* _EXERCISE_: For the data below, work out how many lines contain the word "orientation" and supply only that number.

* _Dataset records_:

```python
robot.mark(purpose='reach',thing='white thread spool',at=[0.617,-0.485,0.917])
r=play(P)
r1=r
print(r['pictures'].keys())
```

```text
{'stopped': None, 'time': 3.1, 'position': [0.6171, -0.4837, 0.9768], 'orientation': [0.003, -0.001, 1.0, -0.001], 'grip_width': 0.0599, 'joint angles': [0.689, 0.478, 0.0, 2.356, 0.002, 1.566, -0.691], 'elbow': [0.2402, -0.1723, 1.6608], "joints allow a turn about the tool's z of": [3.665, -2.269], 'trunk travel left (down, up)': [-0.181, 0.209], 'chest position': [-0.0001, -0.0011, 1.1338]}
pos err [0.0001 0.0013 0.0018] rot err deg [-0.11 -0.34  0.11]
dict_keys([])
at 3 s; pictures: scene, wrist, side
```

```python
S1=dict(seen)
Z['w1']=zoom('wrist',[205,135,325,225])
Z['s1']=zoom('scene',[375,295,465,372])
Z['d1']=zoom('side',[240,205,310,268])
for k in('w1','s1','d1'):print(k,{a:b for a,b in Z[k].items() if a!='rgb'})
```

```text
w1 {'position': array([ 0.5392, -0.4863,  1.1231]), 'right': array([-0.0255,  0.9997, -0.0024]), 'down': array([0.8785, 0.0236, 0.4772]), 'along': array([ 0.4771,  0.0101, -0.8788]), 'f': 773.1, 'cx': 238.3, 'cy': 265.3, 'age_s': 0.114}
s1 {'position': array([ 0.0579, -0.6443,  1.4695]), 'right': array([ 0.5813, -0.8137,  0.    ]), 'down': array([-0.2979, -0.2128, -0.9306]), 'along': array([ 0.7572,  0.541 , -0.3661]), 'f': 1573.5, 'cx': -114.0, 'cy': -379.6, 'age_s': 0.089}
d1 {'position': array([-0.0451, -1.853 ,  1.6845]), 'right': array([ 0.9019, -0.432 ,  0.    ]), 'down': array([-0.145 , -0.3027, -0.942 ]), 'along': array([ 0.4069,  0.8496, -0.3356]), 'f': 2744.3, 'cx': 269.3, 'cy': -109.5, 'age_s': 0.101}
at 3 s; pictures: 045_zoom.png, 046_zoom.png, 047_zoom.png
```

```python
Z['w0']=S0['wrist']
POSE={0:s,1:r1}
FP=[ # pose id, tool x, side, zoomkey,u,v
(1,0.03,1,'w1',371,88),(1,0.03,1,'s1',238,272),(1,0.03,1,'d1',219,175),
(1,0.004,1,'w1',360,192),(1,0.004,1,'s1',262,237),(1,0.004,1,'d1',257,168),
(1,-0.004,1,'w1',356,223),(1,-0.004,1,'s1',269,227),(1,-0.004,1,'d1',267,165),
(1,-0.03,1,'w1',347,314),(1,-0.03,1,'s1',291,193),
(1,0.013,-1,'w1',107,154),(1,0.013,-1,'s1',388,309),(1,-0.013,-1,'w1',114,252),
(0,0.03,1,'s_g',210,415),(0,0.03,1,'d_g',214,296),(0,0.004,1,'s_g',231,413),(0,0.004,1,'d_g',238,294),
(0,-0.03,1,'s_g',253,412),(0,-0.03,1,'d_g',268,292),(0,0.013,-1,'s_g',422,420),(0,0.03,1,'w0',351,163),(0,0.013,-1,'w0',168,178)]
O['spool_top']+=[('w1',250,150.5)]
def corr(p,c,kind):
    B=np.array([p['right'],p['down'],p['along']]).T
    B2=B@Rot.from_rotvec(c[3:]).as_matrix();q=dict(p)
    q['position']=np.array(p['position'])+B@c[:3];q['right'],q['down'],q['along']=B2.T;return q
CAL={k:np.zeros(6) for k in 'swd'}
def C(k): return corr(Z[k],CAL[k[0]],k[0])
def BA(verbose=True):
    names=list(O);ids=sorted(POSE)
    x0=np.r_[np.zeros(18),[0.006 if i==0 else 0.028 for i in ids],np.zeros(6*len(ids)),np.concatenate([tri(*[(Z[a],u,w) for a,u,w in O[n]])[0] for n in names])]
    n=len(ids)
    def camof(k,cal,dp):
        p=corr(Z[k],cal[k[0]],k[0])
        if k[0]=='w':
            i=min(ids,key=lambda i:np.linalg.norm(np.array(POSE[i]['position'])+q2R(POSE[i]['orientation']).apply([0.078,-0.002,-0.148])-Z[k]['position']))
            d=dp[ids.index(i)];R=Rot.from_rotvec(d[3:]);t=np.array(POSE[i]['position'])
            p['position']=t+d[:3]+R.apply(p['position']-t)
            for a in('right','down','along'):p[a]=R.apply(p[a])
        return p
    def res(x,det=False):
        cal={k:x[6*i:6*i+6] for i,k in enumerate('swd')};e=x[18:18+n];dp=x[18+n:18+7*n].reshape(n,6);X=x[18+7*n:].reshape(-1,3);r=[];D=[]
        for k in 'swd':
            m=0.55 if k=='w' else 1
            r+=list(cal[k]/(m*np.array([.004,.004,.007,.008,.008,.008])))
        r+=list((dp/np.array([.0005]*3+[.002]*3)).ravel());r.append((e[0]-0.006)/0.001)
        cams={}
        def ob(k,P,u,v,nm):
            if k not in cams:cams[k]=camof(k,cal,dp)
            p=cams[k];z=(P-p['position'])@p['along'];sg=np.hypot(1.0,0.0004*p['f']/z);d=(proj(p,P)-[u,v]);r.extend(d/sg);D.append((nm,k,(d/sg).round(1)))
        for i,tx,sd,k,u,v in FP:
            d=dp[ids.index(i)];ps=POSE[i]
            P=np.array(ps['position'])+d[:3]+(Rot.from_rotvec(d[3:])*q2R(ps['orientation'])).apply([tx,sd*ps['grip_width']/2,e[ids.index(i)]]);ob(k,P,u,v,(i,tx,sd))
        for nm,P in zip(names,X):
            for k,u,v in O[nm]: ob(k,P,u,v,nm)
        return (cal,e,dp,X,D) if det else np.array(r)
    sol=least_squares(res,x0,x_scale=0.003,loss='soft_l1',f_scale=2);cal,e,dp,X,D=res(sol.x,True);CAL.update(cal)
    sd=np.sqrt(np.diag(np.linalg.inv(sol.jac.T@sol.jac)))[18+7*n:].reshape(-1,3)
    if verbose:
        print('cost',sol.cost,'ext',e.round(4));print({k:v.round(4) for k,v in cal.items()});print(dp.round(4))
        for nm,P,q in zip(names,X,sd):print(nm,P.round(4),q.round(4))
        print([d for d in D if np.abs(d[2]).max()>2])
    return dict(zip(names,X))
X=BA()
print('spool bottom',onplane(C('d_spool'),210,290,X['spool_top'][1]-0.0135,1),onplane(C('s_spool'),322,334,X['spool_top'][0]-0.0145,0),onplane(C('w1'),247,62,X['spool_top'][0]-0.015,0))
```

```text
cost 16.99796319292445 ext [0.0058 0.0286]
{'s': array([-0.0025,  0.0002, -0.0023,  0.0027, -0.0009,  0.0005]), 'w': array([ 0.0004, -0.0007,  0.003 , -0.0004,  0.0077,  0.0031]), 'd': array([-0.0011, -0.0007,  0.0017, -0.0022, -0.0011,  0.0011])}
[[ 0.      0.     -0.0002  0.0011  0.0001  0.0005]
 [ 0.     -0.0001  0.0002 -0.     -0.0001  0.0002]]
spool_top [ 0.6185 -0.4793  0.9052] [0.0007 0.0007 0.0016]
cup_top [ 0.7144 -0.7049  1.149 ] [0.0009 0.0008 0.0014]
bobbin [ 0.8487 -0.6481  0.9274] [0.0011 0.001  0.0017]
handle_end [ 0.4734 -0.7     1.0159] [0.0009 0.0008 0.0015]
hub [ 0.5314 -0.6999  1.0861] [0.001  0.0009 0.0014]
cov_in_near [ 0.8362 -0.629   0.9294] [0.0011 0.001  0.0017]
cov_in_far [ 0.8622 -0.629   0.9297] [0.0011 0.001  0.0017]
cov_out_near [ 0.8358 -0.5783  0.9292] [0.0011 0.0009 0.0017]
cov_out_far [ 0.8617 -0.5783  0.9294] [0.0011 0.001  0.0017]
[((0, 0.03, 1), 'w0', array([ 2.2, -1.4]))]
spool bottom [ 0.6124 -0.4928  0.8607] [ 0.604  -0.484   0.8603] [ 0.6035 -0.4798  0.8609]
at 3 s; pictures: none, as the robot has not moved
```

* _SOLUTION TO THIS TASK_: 3